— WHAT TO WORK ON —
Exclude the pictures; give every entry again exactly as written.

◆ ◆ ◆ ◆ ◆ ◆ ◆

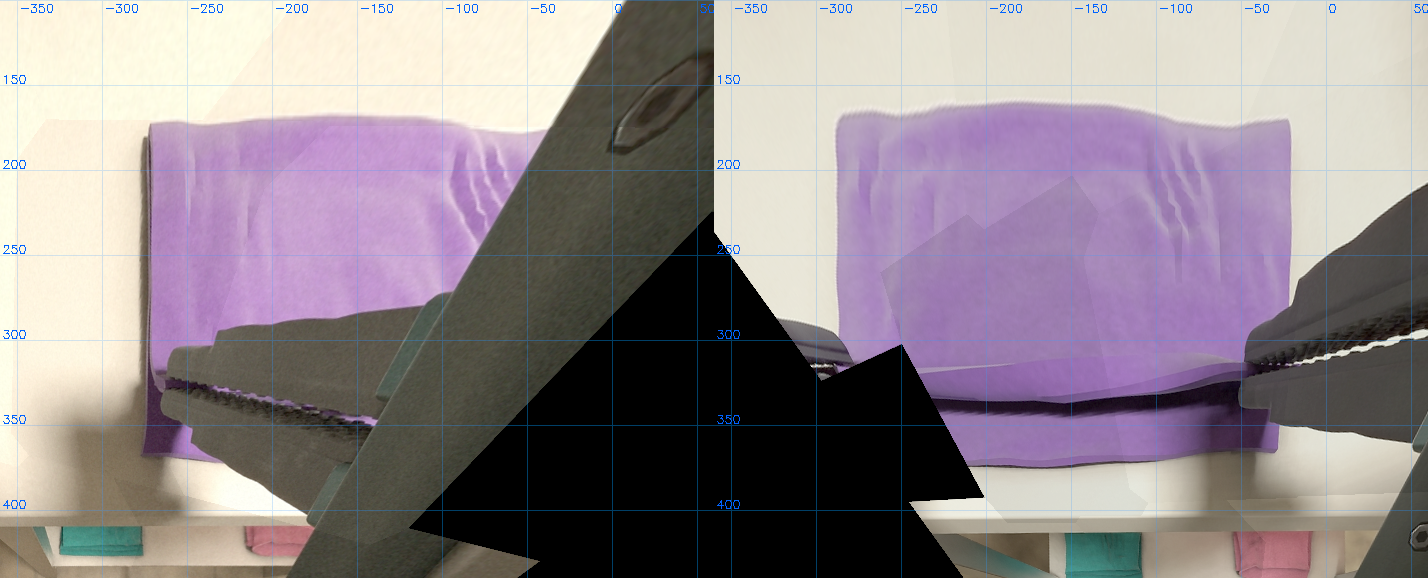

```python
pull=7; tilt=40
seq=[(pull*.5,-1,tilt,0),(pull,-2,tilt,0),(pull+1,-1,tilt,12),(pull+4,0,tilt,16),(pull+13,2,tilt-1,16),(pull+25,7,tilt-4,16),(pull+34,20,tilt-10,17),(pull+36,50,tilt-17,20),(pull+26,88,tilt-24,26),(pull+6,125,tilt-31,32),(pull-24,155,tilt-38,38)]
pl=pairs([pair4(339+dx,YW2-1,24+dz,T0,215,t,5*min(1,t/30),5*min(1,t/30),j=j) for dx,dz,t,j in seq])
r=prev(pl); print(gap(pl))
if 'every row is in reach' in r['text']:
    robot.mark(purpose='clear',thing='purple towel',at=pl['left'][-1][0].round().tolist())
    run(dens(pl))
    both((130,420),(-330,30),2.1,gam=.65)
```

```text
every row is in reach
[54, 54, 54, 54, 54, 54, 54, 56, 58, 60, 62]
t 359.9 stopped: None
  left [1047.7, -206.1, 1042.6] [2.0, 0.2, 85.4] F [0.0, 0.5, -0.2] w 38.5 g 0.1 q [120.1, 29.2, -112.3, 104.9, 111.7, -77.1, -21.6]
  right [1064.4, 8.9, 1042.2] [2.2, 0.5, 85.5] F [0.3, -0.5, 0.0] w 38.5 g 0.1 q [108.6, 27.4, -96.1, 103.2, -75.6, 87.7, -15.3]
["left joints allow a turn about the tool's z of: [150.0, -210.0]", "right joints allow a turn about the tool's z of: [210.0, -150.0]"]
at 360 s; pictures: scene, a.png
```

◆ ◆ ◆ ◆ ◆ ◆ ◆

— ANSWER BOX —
```python
pull=7; tilt=40
seq=[(pull*.5,-1,tilt,0),(pull,-2,tilt,0),(pull+1,-1,tilt,12),(pull+4,0,tilt,16),(pull+13,2,tilt-1,16),(pull+25,7,tilt-4,16),(pull+34,20,tilt-10,17),(pull+36,50,tilt-17,20),(pull+26,88,tilt-24,26),(pull+6,125,tilt-31,32),(pull-24,155,tilt-38,38)]
pl=pairs([pair4(339+dx,YW2-1,24+dz,T0,215,t,5*min(1,t/30),5*min(1,t/30),j=j) for dx,dz,t,j in seq])
r=prev(pl); print(gap(pl))
if 'every row is in reach' in r['text']:
    robot.mark(purpose='clear',thing='purple towel',at=pl['left'][-1][0].round().tolist())
    run(dens(pl))
    both((130,420),(-330,30),2.1,gam=.65)
```

```text
every row is in reach
[54, 54, 54, 54, 54, 54, 54, 56, 58, 60, 62]
t 359.9 stopped: None
  left [1047.7, -206.1, 1042.6] [2.0, 0.2, 85.4] F [0.0, 0.5, -0.2] w 38.5 g 0.1 q [120.1, 29.2, -112.3, 104.9, 111.7, -77.1, -21.6]
  right [1064.4, 8.9, 1042.2] [2.2, 0.5, 85.5] F [0.3, -0.5, 0.0] w 38.5 g 0.1 q [108.6, 27.4, -96.1, 103.2, -75.6, 87.7, -15.3]
["left joints allow a turn about the tool's z of: [150.0, -210.0]", "right joints allow a turn about the tool's z of: [210.0, -150.0]"]
at 360 s; pictures: scene, a.png
```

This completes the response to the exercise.